Under Linux or macOS, R's write.table
can be used to save data
frames as UTF-8 encoded plain text. Under Microsoft Windows, this
approach no longer works because Windows does not support UTF-8
locales. writeutf8
solves this problem. writeutf8
saves a data
frame as a UTF-8 encoded plain text file and readutf8
reads it back
into R.
install.packages("remotes")
remotes::install_github("cbaumbach/writeutf8")
If the only purpose of writing data to disk using writeutf8
is to
read it back into R later, then the exact output format is irrelevant;
just use readutf8
to read the data frame back into R. In this case,
no customization of the output format is necessary and the code for
writing and reading will be very concise: save with writeutf(df,
filename)
and read with readutf8(filename)
.
The only time when the output format matters is when the written out data has to be read by another software that expects a certain input format.
The data frame written by writeutf8
contains a header row with
column names. All columns, including the column names, are quoted
with double quotes. This allows character columns and column names to
have arbitrary content. Double quotes embedded in character columns
and column names are doubled. Line endings default to the Windows
convention of "\r\n"
because most users of writeutf8
will be
working under Windows. Row names are not included in the output.

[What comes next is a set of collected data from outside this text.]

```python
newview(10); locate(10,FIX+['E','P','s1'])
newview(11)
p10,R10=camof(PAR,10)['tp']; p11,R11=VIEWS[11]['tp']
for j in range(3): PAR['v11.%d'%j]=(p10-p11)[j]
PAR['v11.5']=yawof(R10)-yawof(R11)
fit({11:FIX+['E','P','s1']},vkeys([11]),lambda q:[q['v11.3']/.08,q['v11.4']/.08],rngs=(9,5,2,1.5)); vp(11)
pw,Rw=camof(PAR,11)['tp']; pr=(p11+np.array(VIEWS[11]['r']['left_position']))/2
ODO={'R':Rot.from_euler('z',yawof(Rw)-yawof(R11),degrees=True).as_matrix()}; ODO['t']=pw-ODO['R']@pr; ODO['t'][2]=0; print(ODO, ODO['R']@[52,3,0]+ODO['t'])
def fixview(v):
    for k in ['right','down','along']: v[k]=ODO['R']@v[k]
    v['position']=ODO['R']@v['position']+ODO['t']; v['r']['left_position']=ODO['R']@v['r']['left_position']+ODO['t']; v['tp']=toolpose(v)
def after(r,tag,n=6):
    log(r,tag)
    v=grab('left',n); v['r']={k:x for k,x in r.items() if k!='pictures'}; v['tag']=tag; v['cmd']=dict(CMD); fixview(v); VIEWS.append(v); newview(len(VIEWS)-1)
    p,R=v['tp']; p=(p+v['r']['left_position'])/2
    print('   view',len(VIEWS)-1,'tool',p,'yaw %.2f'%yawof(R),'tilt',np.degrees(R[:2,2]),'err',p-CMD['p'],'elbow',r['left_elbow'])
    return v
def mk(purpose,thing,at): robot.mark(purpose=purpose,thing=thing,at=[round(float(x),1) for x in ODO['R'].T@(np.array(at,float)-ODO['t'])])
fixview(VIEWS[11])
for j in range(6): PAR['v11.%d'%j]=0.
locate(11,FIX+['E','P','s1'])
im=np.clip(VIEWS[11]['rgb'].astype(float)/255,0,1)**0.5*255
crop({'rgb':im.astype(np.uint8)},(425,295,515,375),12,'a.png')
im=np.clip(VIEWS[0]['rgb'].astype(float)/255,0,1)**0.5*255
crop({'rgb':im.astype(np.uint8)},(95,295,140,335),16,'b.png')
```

df <- data.frame( # ascii latin1 UTF-8
w = c(NA, "", "abc", "\xd8", "\u9B3C"), # character
x = c(1L, NA, 3L, 4L, 5L), # integer
y = c(1.5, 2.5, NA, 4.5, 5.5), # double
z = c(TRUE, FALSE, TRUE, NA, TRUE), # logical
t = as.POSIXct("2021-01-01 15:30:45"), # POSIXct
d = as.Date("2021-01-01")) # Date
Encoding(df$w) <- c(rep("unknown", 3), "latin1", "UTF-8")
writeutf8(df, "data.tsv")
# Then later in another R script:
df <- readutf8("data.tsv")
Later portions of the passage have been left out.